Called it! This dice roll is not just about chance
FIST1 is a great roleplaying game.
For one, it allowed me to print all of their 216 character traits, hand out the pages with scissors and a glue stick, and watch as the players stuck their cut-out traits to their sheets. I’ll play that way until I’ve seen every trait in that game (hopefully, someday).
One trait features a dice mechanic that’s just a one-in-six chance on an ordinary six-sided die, made significantly cooler by how you determine that chance:
CUT: You can easily cut any mundane object (such as a tree, a dumpster, or an oil tanker) into several pieces given enough time. You may also instantly cut something perfectly in half, as long as you identify its unique fracture point by rolling 1D6 and correctly predicting the result […]
I mean. You’re reading what I’m reading, right? Our table cheered and hollered when it happened. They called it!
It feels different
By literally flipping who calls the shots, this trait gives you the power to determine when you’ll be successful instead of the rules. You saw the fatal flaw in the robot’s structure and now its legs are still standing while its torso lies among the grass, helpless.

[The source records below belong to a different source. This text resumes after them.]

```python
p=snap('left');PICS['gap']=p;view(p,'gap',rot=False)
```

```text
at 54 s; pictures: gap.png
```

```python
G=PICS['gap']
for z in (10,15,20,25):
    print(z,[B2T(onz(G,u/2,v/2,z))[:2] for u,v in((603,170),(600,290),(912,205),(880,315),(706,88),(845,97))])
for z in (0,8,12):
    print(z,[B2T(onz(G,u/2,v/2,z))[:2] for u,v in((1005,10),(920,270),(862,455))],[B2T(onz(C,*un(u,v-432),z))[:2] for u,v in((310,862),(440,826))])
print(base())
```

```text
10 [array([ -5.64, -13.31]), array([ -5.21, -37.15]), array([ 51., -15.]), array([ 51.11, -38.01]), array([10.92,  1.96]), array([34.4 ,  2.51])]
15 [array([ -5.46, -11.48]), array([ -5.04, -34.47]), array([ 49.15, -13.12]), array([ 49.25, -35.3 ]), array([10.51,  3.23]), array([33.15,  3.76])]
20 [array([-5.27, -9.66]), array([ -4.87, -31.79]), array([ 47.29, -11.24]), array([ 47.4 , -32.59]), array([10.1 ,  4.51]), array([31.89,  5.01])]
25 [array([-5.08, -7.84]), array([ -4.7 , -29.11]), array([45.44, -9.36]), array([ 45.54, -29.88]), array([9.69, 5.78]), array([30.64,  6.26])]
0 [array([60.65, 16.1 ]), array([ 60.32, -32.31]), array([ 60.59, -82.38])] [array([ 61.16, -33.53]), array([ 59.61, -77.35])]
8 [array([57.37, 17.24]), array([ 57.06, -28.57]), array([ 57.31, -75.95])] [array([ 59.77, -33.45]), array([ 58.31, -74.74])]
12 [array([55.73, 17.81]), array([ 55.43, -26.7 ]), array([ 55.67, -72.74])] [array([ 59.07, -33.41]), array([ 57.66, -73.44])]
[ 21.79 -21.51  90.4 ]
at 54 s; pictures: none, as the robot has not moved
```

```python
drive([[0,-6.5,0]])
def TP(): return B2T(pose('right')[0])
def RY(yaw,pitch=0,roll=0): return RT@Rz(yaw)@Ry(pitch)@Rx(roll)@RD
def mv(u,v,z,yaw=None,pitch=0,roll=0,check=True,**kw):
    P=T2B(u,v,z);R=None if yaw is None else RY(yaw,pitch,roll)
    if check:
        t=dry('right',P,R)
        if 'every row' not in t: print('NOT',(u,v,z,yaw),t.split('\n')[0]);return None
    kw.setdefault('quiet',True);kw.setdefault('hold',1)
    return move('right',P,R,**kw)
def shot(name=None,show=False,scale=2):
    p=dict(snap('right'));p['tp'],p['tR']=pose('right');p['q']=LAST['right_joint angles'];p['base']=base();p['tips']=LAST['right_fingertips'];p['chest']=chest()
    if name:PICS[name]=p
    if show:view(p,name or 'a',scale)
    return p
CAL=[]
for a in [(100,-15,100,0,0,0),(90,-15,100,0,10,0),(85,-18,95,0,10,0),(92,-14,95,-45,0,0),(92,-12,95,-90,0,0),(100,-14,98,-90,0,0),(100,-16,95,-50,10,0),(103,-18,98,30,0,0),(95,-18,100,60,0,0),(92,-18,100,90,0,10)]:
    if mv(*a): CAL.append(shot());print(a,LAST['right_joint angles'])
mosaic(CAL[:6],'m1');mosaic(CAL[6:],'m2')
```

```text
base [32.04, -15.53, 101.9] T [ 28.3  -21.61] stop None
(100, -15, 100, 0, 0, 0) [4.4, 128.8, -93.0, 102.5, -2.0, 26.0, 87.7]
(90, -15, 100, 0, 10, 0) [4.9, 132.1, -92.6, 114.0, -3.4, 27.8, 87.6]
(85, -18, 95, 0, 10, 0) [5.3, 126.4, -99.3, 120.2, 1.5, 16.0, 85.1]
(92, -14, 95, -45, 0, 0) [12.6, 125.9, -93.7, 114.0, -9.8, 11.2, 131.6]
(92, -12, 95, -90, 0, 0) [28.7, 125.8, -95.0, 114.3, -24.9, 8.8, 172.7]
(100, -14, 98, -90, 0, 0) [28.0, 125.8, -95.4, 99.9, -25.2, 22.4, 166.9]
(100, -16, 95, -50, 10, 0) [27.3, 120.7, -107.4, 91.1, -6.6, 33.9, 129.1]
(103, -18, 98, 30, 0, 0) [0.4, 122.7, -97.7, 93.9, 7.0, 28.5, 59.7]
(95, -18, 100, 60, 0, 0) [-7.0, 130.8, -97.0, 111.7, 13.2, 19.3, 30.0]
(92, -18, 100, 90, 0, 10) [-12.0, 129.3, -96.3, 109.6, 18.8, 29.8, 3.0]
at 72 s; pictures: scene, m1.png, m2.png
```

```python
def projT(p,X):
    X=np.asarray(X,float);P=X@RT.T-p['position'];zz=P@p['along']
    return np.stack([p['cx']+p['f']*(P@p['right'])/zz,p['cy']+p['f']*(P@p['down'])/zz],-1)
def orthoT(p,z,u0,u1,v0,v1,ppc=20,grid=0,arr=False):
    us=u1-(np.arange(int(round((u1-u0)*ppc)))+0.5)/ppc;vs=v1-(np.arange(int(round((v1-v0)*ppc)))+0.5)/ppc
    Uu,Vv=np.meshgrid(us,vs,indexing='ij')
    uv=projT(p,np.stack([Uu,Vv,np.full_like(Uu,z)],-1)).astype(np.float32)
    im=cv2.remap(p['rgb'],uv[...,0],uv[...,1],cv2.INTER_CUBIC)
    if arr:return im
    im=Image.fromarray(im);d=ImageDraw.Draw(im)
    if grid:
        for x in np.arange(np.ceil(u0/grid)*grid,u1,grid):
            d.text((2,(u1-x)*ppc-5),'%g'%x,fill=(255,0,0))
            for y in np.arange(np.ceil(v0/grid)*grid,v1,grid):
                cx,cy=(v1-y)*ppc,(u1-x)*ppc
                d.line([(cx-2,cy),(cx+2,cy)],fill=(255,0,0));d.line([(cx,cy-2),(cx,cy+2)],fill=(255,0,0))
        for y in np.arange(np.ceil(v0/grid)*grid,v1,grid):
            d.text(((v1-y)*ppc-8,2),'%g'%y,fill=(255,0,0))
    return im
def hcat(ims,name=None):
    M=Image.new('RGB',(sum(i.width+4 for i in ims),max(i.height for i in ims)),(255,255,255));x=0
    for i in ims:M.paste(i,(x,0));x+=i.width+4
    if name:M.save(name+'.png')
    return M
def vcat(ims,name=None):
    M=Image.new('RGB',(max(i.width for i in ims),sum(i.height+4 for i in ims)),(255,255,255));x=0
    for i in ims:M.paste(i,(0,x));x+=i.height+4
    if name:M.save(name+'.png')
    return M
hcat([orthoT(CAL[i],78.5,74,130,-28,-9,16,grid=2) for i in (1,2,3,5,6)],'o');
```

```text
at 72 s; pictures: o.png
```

You might’ve seen that little video on Mothership’s death save.2 (If not: it’s here below.) In it, Alfred Valley highlights how your death save is rolled as soon as you go down but is hidden under a cup until someone checks your vitals—a beautiful way to tell you that your fate is sealed.
Both of these rules take chance and contextualize it. It does not make a difference, qua chance, to call the number beforehand, nor does it matter if the save is rolled before or when you check someones vitals, qua chance. But: it feels different.
Rules that tell a story
Beyond the actual result of rolling a die or drawing a card, it matters how you get ther. There’s a who, a what, and a when to mechanics, and these two examples make clever use of those aspects to change the way results impact our experience.
It matters that the Warden rolls your death save in Mothership, instead of you, and it matters that even they themselves do not know the result. It matters that you predict, that’s the word the FIST uses, what you’ll roll, instead of a rule setting the number.
Not every rule can get this specific, of course. Most rules function on a level of generality where their procedure tends to disappear into the flow of play. These two little rules just show how little changes to procedure can make a big difference.
I’m grateful Valley singled out that death save. In a way, these rules feel almost like zooming in on a structure and finding that it’s built up of tiny little versions of itself.3 Isn’t stuff like this a big part of what makes roleplaying games interesting in general? A game of chance, resource allocation—games take abstract systems like these and contextualizes them so they start to tell a story.
Bye for now,
Hendrik
FIST: Ultra Edition, by B. Everett Dutton, Ripley Caldwell, T.H. Cochlin, Back-Alley Coalition, and Max Danley.
Mothership RPG in 1 rule, by Alfred Valley.
Please, someone tell me what this is called.